The last decade saw a rapid influx of histories on architectural production and urban development in the postwar state socialist world. Researchers have documented how city-planning and mass housing programmes in individual countries helped to forge diverse and often competing projects of socialist modernity. Others expanded their scope beyond Eastern Europe and argued, within the broader geopolitical contexts of the Cold War and decolonisation, that mobilities of architectural expertise, technology, and resources mediated the expansion of the state socialist interests in the Global South. Meanwhile one crucial area remains largely under-researched: the ways of organisation and management of architectural production and labour within the socialist world – the institutional structures, hierarchies and networks, paths of interaction of architectural science, research, planning, design and construction in and between the socialist countries, as well as their relationships with power brokers.
The workshop aims to survey existing and emerging scholarship on institutional organisation, governance, and development of state socialist planning, design and construction.
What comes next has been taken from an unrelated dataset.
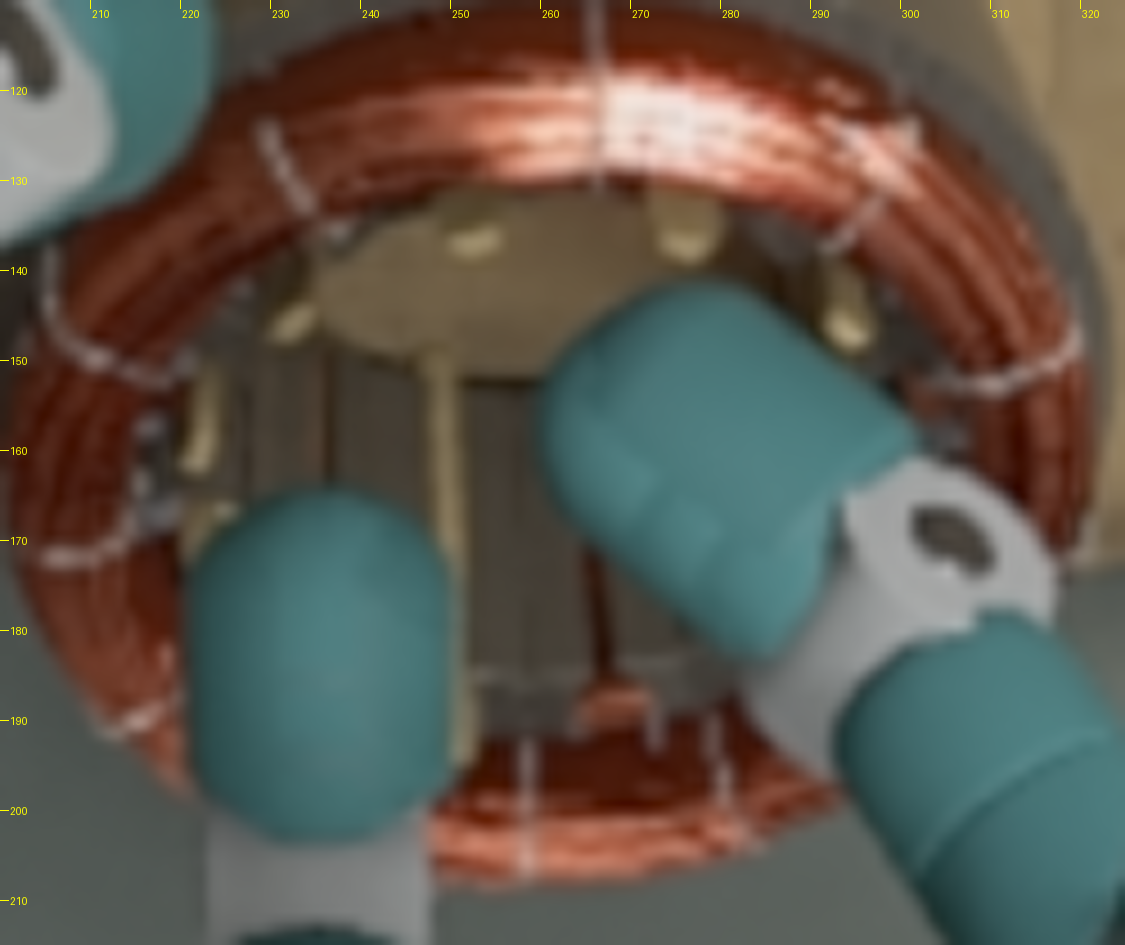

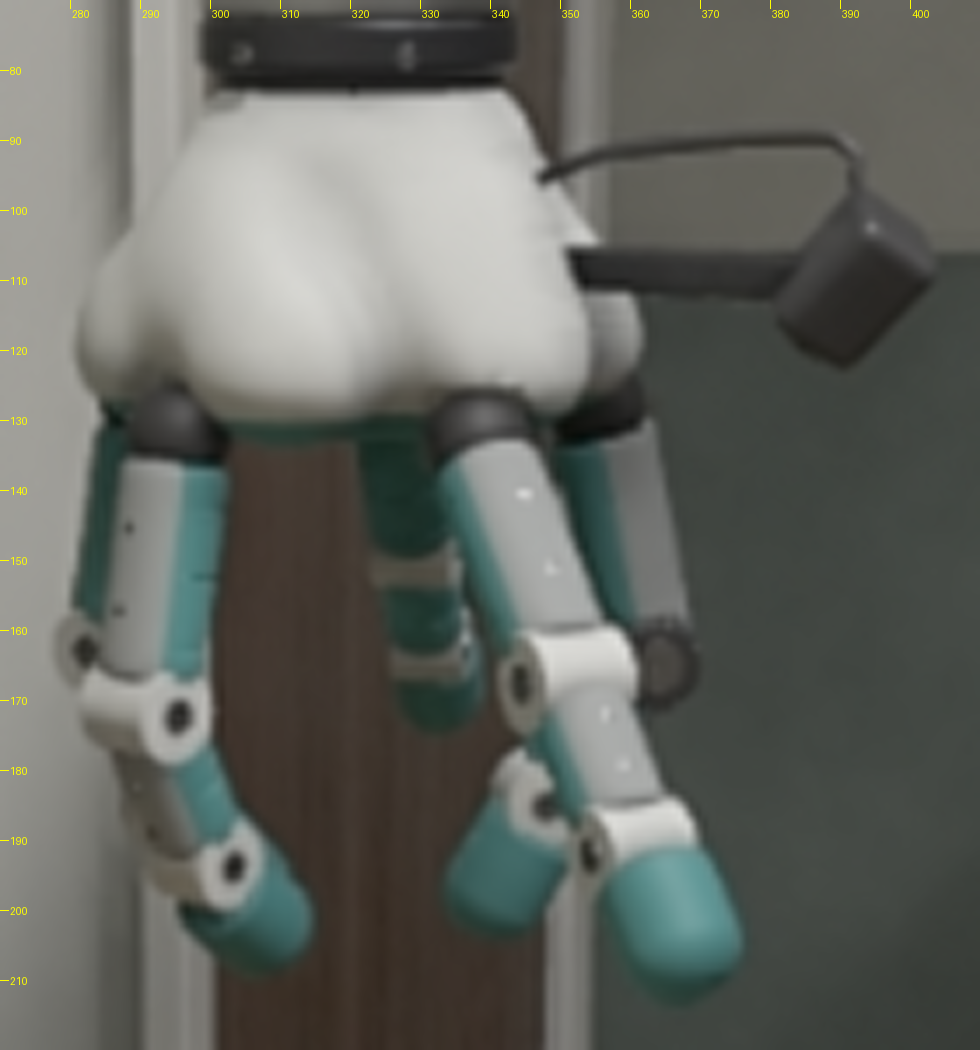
We are interested in reconstructing various institutions comprising the socialist world’s building cultures. We invite participants to discuss the institutional connections and interactions between the architectural profession and the governing structures at different levels: from municipalities and republics, to the state and inter-state level. Modi of architectural production beyond or subversive to the established hierarchies, or taking place in liminal spaces of official institutional landscapes are also of particular interest.
The workshop is funded by the Deutsche Forschungsgemeinschaft (DFG, German Research Foundation) – project number 502254857.
POSSIBLE TOPICS
FORMS AND INNER WORKINGS OF INSTITUTIONS involved in state socialist design and construction: from design and research institutes with thousands of employees, planning departments of construction plants, to architectural cooperatives, private architectural offices, and kitchen collectives; their interconnection and relations with architectural science and construction industries.
REGIMES AND SITES OF INTERACTION of architectural profession within the socialist world: architectural congresses, conferences, competitions, exhibitions, periodicals, samizdat publishing, and exchange projects; formal and informal cooperation and collaborations, architectural associations, circles, groups, unions within and between the state socialist countries.
Agencies responsible for managing PROFESSIONAL KNOWLEDGE, its procurement, accumulation, production, exchange, and circulation: architectural academies, research institutes, publishing agencies, museums, and exhibition platforms.
Relationships between ARCHITECTURAL INSTITUTIONS AND THE POLITICAL BODIES of state socialism; the hierarchies and subordinations and regimes of interaction on various levels; formal and informal infrastructures of control and permissiveness, restrictions and laissez-faire, subjugations and affirmative action, constraints and opportunities, entrapment and mobilities.
Institutions responsible for INTERGENERATIONAL EXCHANGE and cultural memories: heritage management bodies, monument restoration and conservation, civil initiatives for monument protection, professional unions and organisations and their socialist and international networks and platforms.
Continuity of socialist norms and institutional bodies: POST-SOCIALIST ‘DURABILITIES’ of socialist architectural production.
ARCHIVES of state socialist design and construction organisations.